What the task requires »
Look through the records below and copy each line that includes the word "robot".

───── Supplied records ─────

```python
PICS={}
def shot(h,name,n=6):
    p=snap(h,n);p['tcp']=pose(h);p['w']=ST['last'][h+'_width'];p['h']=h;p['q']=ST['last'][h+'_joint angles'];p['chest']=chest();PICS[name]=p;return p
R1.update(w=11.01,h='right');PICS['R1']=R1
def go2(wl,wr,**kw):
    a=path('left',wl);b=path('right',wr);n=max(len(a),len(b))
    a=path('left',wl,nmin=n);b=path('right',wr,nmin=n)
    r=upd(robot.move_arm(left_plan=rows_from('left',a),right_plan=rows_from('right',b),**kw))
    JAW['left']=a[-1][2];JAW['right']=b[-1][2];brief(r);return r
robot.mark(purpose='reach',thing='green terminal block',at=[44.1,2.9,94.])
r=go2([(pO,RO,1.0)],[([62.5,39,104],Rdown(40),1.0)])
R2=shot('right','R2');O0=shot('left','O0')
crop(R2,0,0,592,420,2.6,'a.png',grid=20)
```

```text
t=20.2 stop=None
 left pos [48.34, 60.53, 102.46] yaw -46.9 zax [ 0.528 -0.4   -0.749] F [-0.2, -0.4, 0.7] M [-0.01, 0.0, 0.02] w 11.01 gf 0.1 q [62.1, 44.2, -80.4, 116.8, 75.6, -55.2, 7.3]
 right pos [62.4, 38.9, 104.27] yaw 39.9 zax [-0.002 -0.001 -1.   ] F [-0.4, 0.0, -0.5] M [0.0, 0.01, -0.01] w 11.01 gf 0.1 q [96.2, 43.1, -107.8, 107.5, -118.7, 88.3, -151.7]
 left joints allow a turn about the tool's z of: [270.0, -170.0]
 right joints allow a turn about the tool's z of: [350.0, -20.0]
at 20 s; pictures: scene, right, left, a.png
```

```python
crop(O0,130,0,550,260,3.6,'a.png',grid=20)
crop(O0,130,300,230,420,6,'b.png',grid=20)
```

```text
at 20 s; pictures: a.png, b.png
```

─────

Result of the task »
    r=upd(robot.move_arm(left_plan=rows_from('left',a),right_plan=rows_from('right',b),**kw))
robot.mark(purpose='reach',thing='green terminal block',at=[44.1,2.9,94.])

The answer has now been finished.